Christmas Is Irrational. That’s Kind of the Point | Sojourners

Christmas Is Irrational. That’s Kind of the Point

An image from the James Webb Space Telescope shows star formation with orange dust against a blue background.
This landscape of “mountains” and “valleys” speckled with glittering stars is actually the edge of a nearby, young, star-forming region called NGC 3324 in the Carina Nebula. Captured in infrared light by NASA’s new James Webb Space Telescope, this image reveals for the first time previously invisible areas of star birth. Photo via NASA/ESA/CSA/STScI

The stunning pictures from the James Webb Space Telescope have provided a glimpse into the unimaginable. How do we grasp the reality of a universe holding billions upon billions of stars, clustered in billions of galaxies, and bursting forth billions of years ago? This is not only hard to imagine; it is stranger than imagination itself.

When the biblical writers penned words about the “creator of the heavens and the earth,” they didn’t have the faintest idea of what they were really saying. Yet Christian faith asserts the power that created galaxies full of black holes and dark energy is the same power that became mysteriously embedded in the uterus of a poor teenage girl in a forsaken village in Palestine. The first chapter of the gospel of John describes Jesus’ arrival this way: “All things came into being through him, and without him not one thing came into being” (1:3). That defies all boundaries of rationality.

Even more, the story portrays this unwed girl — now subject to scorn and rejection, living in a remote community regularly overrun by marauding Roman soldiers — as the portal where the uncontainable creator of the universe takes on human flesh. And the story’s trajectory continues downward, with the gestating child becoming the victim of imperial whims even while in his mother’s womb, eventually finding hospitality fit for the homeless at his birth. His socially ostracized parents were then made refugees by a king’s paranoid and ruthless defense of power before the child could barely walk. That this should be how a hoped for “king of kings” enters the world is nonsensical.

To my mind, the bedrock assertion of Christian faith, celebrated at Christmas, is irrational. Perhaps that is why it is conveyed better by song than by words:

“King of kings, yet born of Mary,
As of old on earth He stood,
Lord of lords, in human vesture,
In the body and the blood;
He will give to all the faithful
His own self for heav’nly food.”
—“Let All Mortal Flesh Keep Silence”

Music is the language of the soul. The power of poetry put to melody and voice offers a better chance for the heart to grasp what the mind cannot comprehend.

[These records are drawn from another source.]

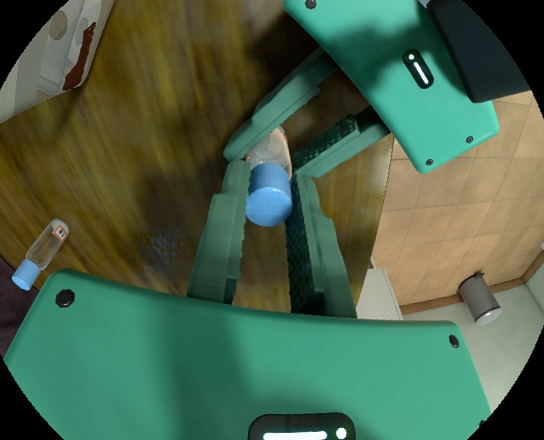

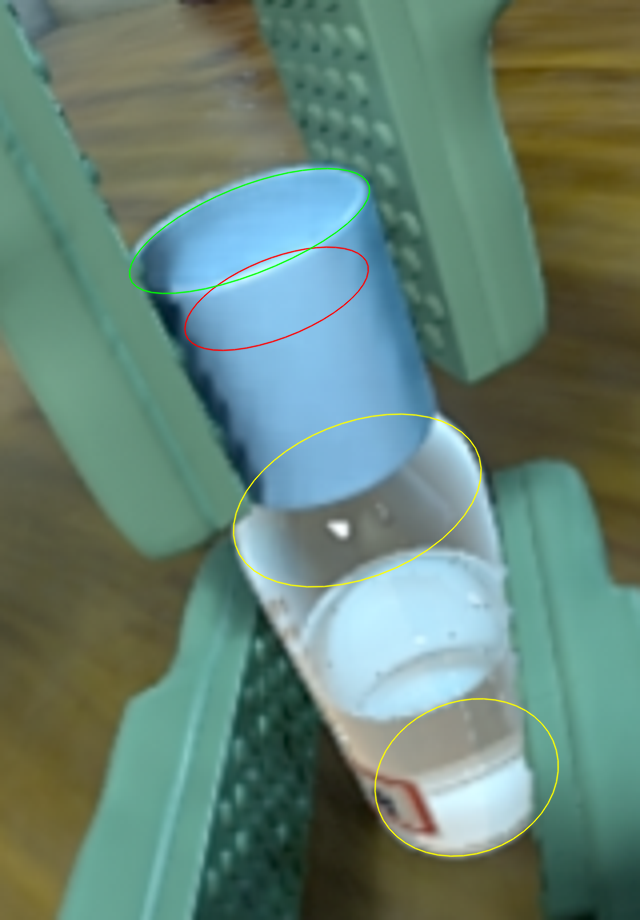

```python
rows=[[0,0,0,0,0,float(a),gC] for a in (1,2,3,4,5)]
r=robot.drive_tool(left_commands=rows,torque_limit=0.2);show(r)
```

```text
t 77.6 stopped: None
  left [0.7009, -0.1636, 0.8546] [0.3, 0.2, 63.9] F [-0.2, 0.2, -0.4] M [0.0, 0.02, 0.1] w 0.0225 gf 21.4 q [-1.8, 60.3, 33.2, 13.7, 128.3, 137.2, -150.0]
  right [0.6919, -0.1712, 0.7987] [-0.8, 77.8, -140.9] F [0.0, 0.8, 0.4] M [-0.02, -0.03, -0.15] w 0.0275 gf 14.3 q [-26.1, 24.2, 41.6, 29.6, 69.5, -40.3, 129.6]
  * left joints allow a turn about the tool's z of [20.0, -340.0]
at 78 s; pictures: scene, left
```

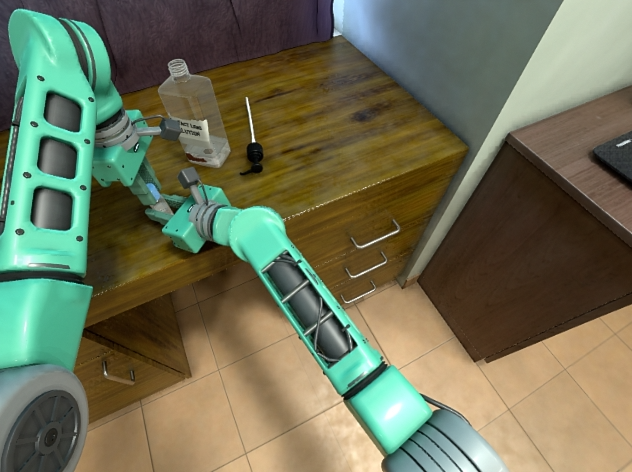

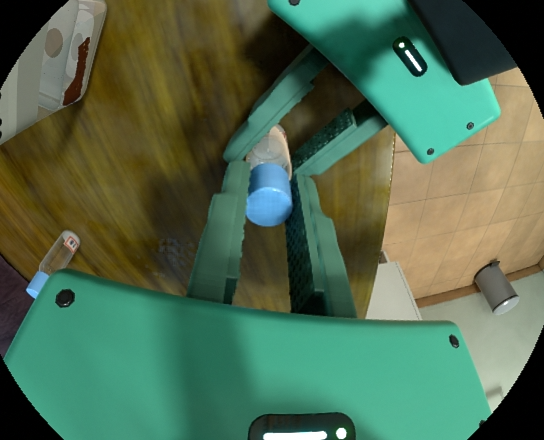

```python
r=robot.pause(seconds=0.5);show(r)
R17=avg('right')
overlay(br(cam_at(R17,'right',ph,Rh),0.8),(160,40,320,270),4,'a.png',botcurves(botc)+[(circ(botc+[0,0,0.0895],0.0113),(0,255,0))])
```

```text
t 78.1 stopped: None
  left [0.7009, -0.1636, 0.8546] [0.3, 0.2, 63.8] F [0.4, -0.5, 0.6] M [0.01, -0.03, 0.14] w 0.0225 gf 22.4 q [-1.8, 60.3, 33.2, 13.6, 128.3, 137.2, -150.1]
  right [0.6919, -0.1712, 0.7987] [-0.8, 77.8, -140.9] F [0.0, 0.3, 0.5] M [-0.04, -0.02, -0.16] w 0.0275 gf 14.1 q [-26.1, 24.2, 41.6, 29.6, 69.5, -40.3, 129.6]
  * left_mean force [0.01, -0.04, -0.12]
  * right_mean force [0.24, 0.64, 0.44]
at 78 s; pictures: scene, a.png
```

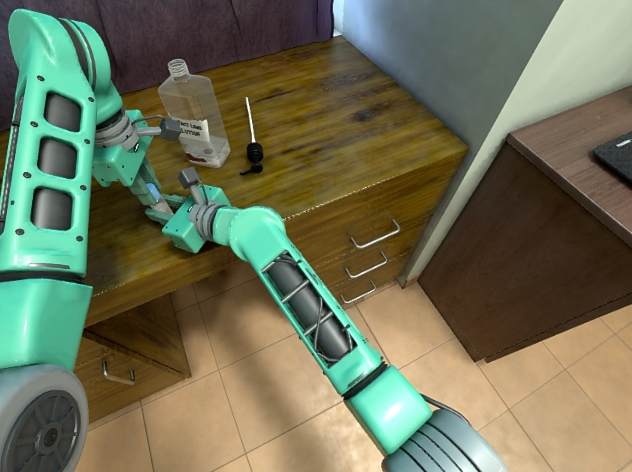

Of course, our creeds and confessions try to cloak the incarnation in rational language. Theologians offer torturous explanations of how this miraculous birth occurred. But ultimately, all logic fails. Every attempt to describe how the creator of the cosmos became fully human while still, the scriptures declare, being the one through whom the whole creation came into being and who holds all things together, seems futile.

Through this mystery of the unimaginable, Christmas should deconstruct our confidence in systems of rational belief. Christianity, particularly in its dominant Western expressions forged during the Enlightenment, has been imprisoned by a compulsion to think our way into faith. Particularly following the Reformation, rationally constructed confessions of faith that went well beyond the ancient historic creeds became a litmus test that defined religious convictions. Mental assent to theological formulations was equated with professing faith. Christians came to believe in beliefs.

But the lack of intellectual consensus around particular confessions caused others to be written, spawning distinctive Christian traditions. Between 1520 and 1650, around 40-50 “definitive” confessions were drafted, each intending to formulate the right way to think about God and the church. This search for pure doctrine spilled over into conflict and violence: Christians killed one another over words. Religious wars in France are estimated to have killed at least 2 million victims. And the 30 Years War in central Europe, instigated by religious and political divisions between Protestant and Catholic Christians, killed an estimated 8 million. All this was a long distance in the wrong direction from the advent of God as a vulnerable infant, whose life would show that truth is revealed in sacrificial love rather than dogmatic formulas.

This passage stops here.